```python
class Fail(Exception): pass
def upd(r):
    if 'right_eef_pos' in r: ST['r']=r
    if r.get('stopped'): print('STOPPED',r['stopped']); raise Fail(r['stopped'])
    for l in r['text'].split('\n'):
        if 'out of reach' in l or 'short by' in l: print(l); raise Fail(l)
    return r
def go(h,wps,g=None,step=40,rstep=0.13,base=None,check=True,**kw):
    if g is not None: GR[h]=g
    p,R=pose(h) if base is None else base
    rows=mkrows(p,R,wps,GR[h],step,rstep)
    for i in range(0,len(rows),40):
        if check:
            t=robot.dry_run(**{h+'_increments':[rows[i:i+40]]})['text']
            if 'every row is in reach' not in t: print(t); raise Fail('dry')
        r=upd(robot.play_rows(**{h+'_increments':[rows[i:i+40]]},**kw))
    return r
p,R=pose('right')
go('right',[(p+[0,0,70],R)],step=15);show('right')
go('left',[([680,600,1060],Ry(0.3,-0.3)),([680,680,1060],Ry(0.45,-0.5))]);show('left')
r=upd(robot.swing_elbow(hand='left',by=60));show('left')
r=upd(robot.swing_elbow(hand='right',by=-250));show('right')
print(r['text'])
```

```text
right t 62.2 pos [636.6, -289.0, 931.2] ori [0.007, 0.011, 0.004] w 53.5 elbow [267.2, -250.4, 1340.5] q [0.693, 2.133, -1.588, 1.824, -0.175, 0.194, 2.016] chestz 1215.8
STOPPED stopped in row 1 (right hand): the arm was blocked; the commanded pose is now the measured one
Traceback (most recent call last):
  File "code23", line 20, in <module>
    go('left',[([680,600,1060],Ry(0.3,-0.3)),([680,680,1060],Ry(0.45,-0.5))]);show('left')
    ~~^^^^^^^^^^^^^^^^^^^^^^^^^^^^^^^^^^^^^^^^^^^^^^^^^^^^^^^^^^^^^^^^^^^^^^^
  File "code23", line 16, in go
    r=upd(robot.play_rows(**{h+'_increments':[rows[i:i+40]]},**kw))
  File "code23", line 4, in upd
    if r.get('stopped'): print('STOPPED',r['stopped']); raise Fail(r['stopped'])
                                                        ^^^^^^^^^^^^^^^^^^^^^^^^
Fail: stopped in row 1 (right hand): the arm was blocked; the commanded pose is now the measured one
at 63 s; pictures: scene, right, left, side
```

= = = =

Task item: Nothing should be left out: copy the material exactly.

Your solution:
```python
class Fail(Exception): pass
def upd(r):
    if 'right_eef_pos' in r: ST['r']=r
    if r.get('stopped'): print('STOPPED',r['stopped']); raise Fail(r['stopped'])
    for l in r['text'].split('\n'):
        if 'out of reach' in l or 'short by' in l: print(l); raise Fail(l)
    return r
def go(h,wps,g=None,step=40,rstep=0.13,base=None,check=True,**kw):
    if g is not None: GR[h]=g
    p,R=pose(h) if base is None else base
    rows=mkrows(p,R,wps,GR[h],step,rstep)
    for i in range(0,len(rows),40):
        if check:
            t=robot.dry_run(**{h+'_increments':[rows[i:i+40]]})['text']
            if 'every row is in reach' not in t: print(t); raise Fail('dry')
        r=upd(robot.play_rows(**{h+'_increments':[rows[i:i+40]]},**kw))
    return r
p,R=pose('right')
go('right',[(p+[0,0,70],R)],step=15);show('right')
go('left',[([680,600,1060],Ry(0.3,-0.3)),([680,680,1060],Ry(0.45,-0.5))]);show('left')
r=upd(robot.swing_elbow(hand='left',by=60));show('left')
r=upd(robot.swing_elbow(hand='right',by=-250));show('right')
print(r['text'])
```

```text
right t 62.2 pos [636.6, -289.0, 931.2] ori [0.007, 0.011, 0.004] w 53.5 elbow [267.2, -250.4, 1340.5] q [0.693, 2.133, -1.588, 1.824, -0.175, 0.194, 2.016] chestz 1215.8
STOPPED stopped in row 1 (right hand): the arm was blocked; the commanded pose is now the measured one
Traceback (most recent call last):
  File "code23", line 20, in <module>
    go('left',[([680,600,1060],Ry(0.3,-0.3)),([680,680,1060],Ry(0.45,-0.5))]);show('left')
    ~~^^^^^^^^^^^^^^^^^^^^^^^^^^^^^^^^^^^^^^^^^^^^^^^^^^^^^^^^^^^^^^^^^^^^^^^
  File "code23", line 16, in go
    r=upd(robot.play_rows(**{h+'_increments':[rows[i:i+40]]},**kw))
  File "code23", line 4, in upd
    if r.get('stopped'): print('STOPPED',r['stopped']); raise Fail(r['stopped'])
                                                        ^^^^^^^^^^^^^^^^^^^^^^^^
Fail: stopped in row 1 (right hand): the arm was blocked; the commanded pose is now the measured one
at 63 s; pictures: scene, right, left, side
```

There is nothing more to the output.